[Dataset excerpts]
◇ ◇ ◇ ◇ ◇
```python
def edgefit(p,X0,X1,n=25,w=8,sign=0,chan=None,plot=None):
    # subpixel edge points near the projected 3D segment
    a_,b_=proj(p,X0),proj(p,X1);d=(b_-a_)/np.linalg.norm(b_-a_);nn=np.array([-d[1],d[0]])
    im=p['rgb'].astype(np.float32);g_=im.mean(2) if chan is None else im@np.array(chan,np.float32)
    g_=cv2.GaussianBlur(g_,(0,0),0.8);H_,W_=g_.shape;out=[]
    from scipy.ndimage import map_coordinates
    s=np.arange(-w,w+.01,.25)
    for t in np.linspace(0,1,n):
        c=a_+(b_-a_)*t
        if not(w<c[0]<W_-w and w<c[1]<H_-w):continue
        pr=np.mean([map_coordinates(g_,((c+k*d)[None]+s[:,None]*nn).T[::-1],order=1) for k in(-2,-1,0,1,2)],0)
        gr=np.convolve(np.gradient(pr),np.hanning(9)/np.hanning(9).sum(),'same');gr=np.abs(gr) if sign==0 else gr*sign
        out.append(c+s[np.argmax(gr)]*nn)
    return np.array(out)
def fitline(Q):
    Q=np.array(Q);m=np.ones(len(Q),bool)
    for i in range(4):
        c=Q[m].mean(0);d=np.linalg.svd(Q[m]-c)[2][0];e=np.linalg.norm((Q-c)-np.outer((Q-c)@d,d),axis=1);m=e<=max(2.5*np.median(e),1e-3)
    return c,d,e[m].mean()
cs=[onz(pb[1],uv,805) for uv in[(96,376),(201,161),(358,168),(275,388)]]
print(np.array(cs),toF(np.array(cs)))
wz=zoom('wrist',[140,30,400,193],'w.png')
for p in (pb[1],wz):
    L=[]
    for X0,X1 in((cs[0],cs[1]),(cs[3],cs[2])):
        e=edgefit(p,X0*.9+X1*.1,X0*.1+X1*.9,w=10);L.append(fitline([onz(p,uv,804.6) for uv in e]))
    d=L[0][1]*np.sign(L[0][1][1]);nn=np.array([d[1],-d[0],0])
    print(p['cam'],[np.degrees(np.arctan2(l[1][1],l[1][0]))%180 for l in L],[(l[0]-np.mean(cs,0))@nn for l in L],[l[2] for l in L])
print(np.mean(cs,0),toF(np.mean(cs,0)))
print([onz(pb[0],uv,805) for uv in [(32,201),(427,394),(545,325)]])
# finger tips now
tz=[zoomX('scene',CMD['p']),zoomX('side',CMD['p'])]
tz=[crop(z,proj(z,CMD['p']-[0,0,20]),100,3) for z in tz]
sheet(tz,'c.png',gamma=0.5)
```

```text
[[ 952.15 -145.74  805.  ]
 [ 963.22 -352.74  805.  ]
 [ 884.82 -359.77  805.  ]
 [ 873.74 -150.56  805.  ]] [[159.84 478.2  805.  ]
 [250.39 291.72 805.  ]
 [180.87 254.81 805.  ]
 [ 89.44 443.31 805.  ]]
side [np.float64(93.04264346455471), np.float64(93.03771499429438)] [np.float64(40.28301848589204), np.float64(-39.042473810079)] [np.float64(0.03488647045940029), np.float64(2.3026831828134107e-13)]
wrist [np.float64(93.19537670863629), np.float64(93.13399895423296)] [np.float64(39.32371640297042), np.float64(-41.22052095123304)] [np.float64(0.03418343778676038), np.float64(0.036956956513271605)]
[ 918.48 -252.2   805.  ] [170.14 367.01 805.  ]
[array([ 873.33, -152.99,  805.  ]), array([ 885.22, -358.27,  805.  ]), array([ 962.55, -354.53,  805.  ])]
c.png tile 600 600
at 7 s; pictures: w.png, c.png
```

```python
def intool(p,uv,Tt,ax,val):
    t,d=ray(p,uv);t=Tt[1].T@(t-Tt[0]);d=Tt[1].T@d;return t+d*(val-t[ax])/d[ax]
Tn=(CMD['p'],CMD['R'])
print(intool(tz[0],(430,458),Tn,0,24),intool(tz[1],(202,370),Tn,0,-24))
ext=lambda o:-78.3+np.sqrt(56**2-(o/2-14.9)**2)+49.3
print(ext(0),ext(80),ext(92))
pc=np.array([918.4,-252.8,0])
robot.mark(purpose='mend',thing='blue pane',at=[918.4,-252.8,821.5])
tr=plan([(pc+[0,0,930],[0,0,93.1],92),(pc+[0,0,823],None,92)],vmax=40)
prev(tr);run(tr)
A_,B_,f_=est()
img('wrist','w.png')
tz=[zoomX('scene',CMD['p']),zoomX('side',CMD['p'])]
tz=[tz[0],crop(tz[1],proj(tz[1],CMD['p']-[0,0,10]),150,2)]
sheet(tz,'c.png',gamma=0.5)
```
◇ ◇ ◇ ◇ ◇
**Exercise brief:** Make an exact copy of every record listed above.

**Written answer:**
```python
def edgefit(p,X0,X1,n=25,w=8,sign=0,chan=None,plot=None):
    # subpixel edge points near the projected 3D segment
    a_,b_=proj(p,X0),proj(p,X1);d=(b_-a_)/np.linalg.norm(b_-a_);nn=np.array([-d[1],d[0]])
    im=p['rgb'].astype(np.float32);g_=im.mean(2) if chan is None else im@np.array(chan,np.float32)
    g_=cv2.GaussianBlur(g_,(0,0),0.8);H_,W_=g_.shape;out=[]
    from scipy.ndimage import map_coordinates
    s=np.arange(-w,w+.01,.25)
    for t in np.linspace(0,1,n):
        c=a_+(b_-a_)*t
        if not(w<c[0]<W_-w and w<c[1]<H_-w):continue
        pr=np.mean([map_coordinates(g_,((c+k*d)[None]+s[:,None]*nn).T[::-1],order=1) for k in(-2,-1,0,1,2)],0)
        gr=np.convolve(np.gradient(pr),np.hanning(9)/np.hanning(9).sum(),'same');gr=np.abs(gr) if sign==0 else gr*sign
        out.append(c+s[np.argmax(gr)]*nn)
    return np.array(out)
def fitline(Q):
    Q=np.array(Q);m=np.ones(len(Q),bool)
    for i in range(4):
        c=Q[m].mean(0);d=np.linalg.svd(Q[m]-c)[2][0];e=np.linalg.norm((Q-c)-np.outer((Q-c)@d,d),axis=1);m=e<=max(2.5*np.median(e),1e-3)
    return c,d,e[m].mean()
cs=[onz(pb[1],uv,805) for uv in[(96,376),(201,161),(358,168),(275,388)]]
print(np.array(cs),toF(np.array(cs)))
wz=zoom('wrist',[140,30,400,193],'w.png')
for p in (pb[1],wz):
    L=[]
    for X0,X1 in((cs[0],cs[1]),(cs[3],cs[2])):
        e=edgefit(p,X0*.9+X1*.1,X0*.1+X1*.9,w=10);L.append(fitline([onz(p,uv,804.6) for uv in e]))
    d=L[0][1]*np.sign(L[0][1][1]);nn=np.array([d[1],-d[0],0])
    print(p['cam'],[np.degrees(np.arctan2(l[1][1],l[1][0]))%180 for l in L],[(l[0]-np.mean(cs,0))@nn for l in L],[l[2] for l in L])
print(np.mean(cs,0),toF(np.mean(cs,0)))
print([onz(pb[0],uv,805) for uv in [(32,201),(427,394),(545,325)]])
# finger tips now
tz=[zoomX('scene',CMD['p']),zoomX('side',CMD['p'])]
tz=[crop(z,proj(z,CMD['p']-[0,0,20]),100,3) for z in tz]
sheet(tz,'c.png',gamma=0.5)
```

```text
[[ 952.15 -145.74  805.  ]
 [ 963.22 -352.74  805.  ]
 [ 884.82 -359.77  805.  ]
 [ 873.74 -150.56  805.  ]] [[159.84 478.2  805.  ]
 [250.39 291.72 805.  ]
 [180.87 254.81 805.  ]
 [ 89.44 443.31 805.  ]]
side [np.float64(93.04264346455471), np.float64(93.03771499429438)] [np.float64(40.28301848589204), np.float64(-39.042473810079)] [np.float64(0.03488647045940029), np.float64(2.3026831828134107e-13)]
wrist [np.float64(93.19537670863629), np.float64(93.13399895423296)] [np.float64(39.32371640297042), np.float64(-41.22052095123304)] [np.float64(0.03418343778676038), np.float64(0.036956956513271605)]
[ 918.48 -252.2   805.  ] [170.14 367.01 805.  ]
[array([ 873.33, -152.99,  805.  ]), array([ 885.22, -358.27,  805.  ]), array([ 962.55, -354.53,  805.  ])]
c.png tile 600 600
at 7 s; pictures: w.png, c.png
```

```python
def intool(p,uv,Tt,ax,val):
    t,d=ray(p,uv);t=Tt[1].T@(t-Tt[0]);d=Tt[1].T@d;return t+d*(val-t[ax])/d[ax]
Tn=(CMD['p'],CMD['R'])
print(intool(tz[0],(430,458),Tn,0,24),intool(tz[1],(202,370),Tn,0,-24))
ext=lambda o:-78.3+np.sqrt(56**2-(o/2-14.9)**2)+49.3
print(ext(0),ext(80),ext(92))
pc=np.array([918.4,-252.8,0])
robot.mark(purpose='mend',thing='blue pane',at=[918.4,-252.8,821.5])
tr=plan([(pc+[0,0,930],[0,0,93.1],92),(pc+[0,0,823],None,92)],vmax=40)
prev(tr);run(tr)
A_,B_,f_=est()
img('wrist','w.png')
tz=[zoomX('scene',CMD['p']),zoomX('side',CMD['p'])]
tz=[tz[0],crop(tz[1],proj(tz[1],CMD['p']-[0,0,10]),150,2)]
sheet(tz,'c.png',gamma=0.5)
```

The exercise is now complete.